What is the fusion of magnetic imprisonment?
Magnetic imprisonment is access to nuclear fusion, which includes plasma suspension (ionized gas) in the magnetic field and increases its temperature and pressure on large levels. Nuclear fusion is a type of nuclear energy produced when the atomic cores of the light - hydrogen, deuterium, tritium or helium - are connected at large temperatures and pressures. All light and heat of the sun come from nuclear fusion reactions taking place in its core. The sun may exist at all - the external pressure of the fusion reactions tends to tend to gravitational collapse.
Although humanity has used fission energy - it broke heavy cores - for nuclear energy, the successful fusion power still escapes us. So far, every attempt to generate fusion energy consumes more energy than it produces. Magnetic imprisonment is one of the two popular approaches to nuclear fusion - the second is the fusion of inertial imprisonment, which includes bombing apelive pellet with high -performance lasers. There is currently one project with more billionsDami dollars for every journey-national ignition device in the United States monitors the merger of a remaining imprisonment and an international thermonuclear experimental reactor, an international project, monitors the merger of magnetic imprisonment.

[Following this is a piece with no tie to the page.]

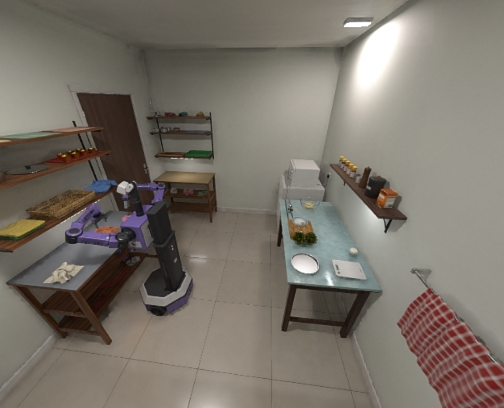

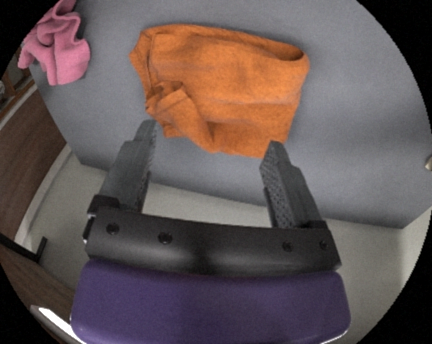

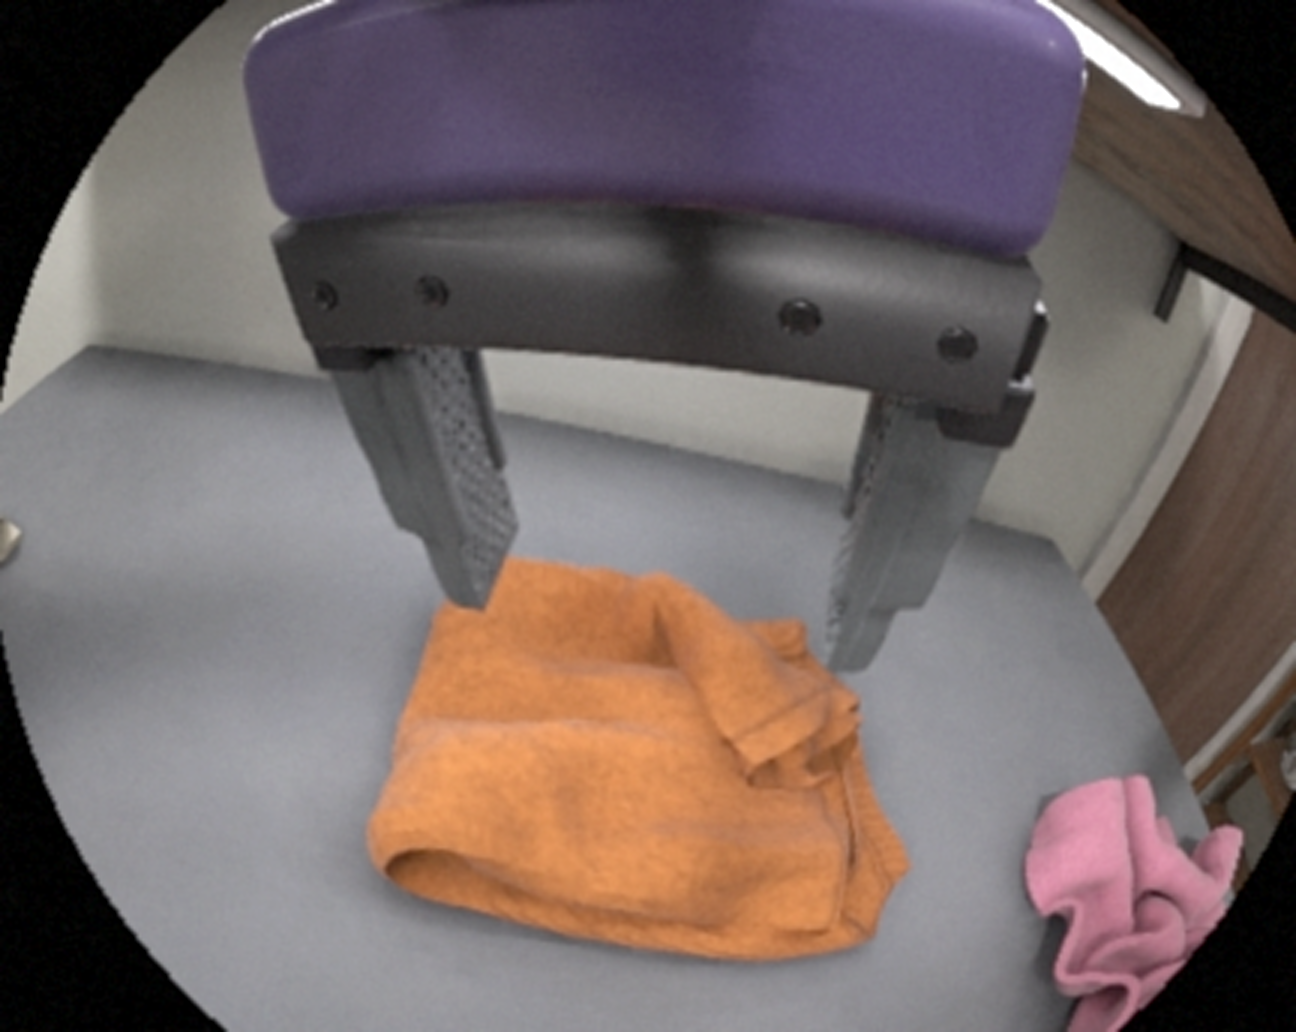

Experiments in magnetic imprisonment began in 1951, when Lyman Spitzer, physicist and astronomer, built a star, a plasma -shaped plasma device. The main breakthrough came in 1968, when Russian scientists introduced tokamak public design, Torus, which would be the design of the most magnetic fusion devices that will come. In 1991, there was another step forward with the construction of the start (small tight ratio of Tokamak) in the UK, spheromak or spherical tokamak. Testing has shown that this device is about three better than most tokamaks to initiate fusion reactions and spheromaks continues to be a continued area of investigation in research.
to be fTeric reaction effective, the center of the tokamac reactor must be heated to temperatures of around 100 million Kelvin. At such high temperatures, particles have huge kinetic energy and are constantly trying to escape. One fusion research compares the challenge of magnetic imprisonment with the challenge of pressing the balloon - if you press hard on one side, just appears on another. When the magnetic imprisonment is fusing, this "jumping" causes the particles of high -temperature particles to collide with the reactor wall and rob metal pieces in a process known as "spraying". These particles absorb energy and reduce the total temperature of limited plasma and make it difficult to achieve the correct temperature.
If the strength of the merger could be managed, it could become an unrivaled source of energy for humanity, but even the most optimistic scientists do not expect commercial energy production before 2030.